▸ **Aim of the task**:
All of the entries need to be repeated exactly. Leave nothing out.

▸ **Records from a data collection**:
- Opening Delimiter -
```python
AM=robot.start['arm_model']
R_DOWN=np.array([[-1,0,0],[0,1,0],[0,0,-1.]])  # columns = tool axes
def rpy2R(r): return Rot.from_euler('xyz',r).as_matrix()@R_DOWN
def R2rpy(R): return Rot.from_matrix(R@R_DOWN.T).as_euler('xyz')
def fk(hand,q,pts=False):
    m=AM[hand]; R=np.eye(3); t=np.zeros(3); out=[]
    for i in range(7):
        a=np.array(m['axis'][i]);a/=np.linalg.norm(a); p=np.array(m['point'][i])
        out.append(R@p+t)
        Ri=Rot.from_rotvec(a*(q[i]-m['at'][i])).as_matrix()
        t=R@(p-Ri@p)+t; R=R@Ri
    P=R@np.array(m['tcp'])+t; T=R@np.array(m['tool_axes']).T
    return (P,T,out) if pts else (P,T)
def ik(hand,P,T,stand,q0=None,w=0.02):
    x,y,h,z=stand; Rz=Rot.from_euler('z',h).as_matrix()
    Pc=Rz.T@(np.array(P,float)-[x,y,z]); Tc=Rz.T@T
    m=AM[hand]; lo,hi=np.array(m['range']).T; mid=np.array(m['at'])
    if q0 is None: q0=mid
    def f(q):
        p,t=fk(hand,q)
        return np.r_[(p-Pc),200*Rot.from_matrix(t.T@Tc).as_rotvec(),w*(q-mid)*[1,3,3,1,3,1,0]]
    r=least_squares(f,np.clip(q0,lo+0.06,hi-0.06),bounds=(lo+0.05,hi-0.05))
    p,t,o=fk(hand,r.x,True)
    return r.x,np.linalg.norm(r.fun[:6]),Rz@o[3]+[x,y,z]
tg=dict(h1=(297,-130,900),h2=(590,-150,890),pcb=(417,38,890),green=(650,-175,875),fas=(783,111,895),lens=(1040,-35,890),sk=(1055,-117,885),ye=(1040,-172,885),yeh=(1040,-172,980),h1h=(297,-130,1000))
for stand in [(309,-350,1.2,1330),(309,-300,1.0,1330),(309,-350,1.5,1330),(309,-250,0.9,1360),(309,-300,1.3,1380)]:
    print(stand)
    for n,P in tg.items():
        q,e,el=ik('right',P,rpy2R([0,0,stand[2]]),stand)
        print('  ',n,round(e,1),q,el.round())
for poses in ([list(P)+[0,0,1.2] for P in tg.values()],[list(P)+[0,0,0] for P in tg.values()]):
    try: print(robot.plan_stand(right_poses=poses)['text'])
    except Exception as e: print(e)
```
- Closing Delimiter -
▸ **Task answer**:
```python
AM=robot.start['arm_model']
R_DOWN=np.array([[-1,0,0],[0,1,0],[0,0,-1.]])  # columns = tool axes
def rpy2R(r): return Rot.from_euler('xyz',r).as_matrix()@R_DOWN
def R2rpy(R): return Rot.from_matrix(R@R_DOWN.T).as_euler('xyz')
def fk(hand,q,pts=False):
    m=AM[hand]; R=np.eye(3); t=np.zeros(3); out=[]
    for i in range(7):
        a=np.array(m['axis'][i]);a/=np.linalg.norm(a); p=np.array(m['point'][i])
        out.append(R@p+t)
        Ri=Rot.from_rotvec(a*(q[i]-m['at'][i])).as_matrix()
        t=R@(p-Ri@p)+t; R=R@Ri
    P=R@np.array(m['tcp'])+t; T=R@np.array(m['tool_axes']).T
    return (P,T,out) if pts else (P,T)
def ik(hand,P,T,stand,q0=None,w=0.02):
    x,y,h,z=stand; Rz=Rot.from_euler('z',h).as_matrix()
    Pc=Rz.T@(np.array(P,float)-[x,y,z]); Tc=Rz.T@T
    m=AM[hand]; lo,hi=np.array(m['range']).T; mid=np.array(m['at'])
    if q0 is None: q0=mid
    def f(q):
        p,t=fk(hand,q)
        return np.r_[(p-Pc),200*Rot.from_matrix(t.T@Tc).as_rotvec(),w*(q-mid)*[1,3,3,1,3,1,0]]
    r=least_squares(f,np.clip(q0,lo+0.06,hi-0.06),bounds=(lo+0.05,hi-0.05))
    p,t,o=fk(hand,r.x,True)
    return r.x,np.linalg.norm(r.fun[:6]),Rz@o[3]+[x,y,z]
tg=dict(h1=(297,-130,900),h2=(590,-150,890),pcb=(417,38,890),green=(650,-175,875),fas=(783,111,895),lens=(1040,-35,890),sk=(1055,-117,885),ye=(1040,-172,885),yeh=(1040,-172,980),h1h=(297,-130,1000))
for stand in [(309,-350,1.2,1330),(309,-300,1.0,1330),(309,-350,1.5,1330),(309,-250,0.9,1360),(309,-300,1.3,1380)]:
    print(stand)
    for n,P in tg.items():
        q,e,el=ik('right',P,rpy2R([0,0,stand[2]]),stand)
        print('  ',n,round(e,1),q,el.round())
for poses in ([list(P)+[0,0,1.2] for P in tg.values()],[list(P)+[0,0,0] for P in tg.values()]):
    try: print(robot.plan_stand(right_poses=poses)['text'])
    except Exception as e: print(e)
```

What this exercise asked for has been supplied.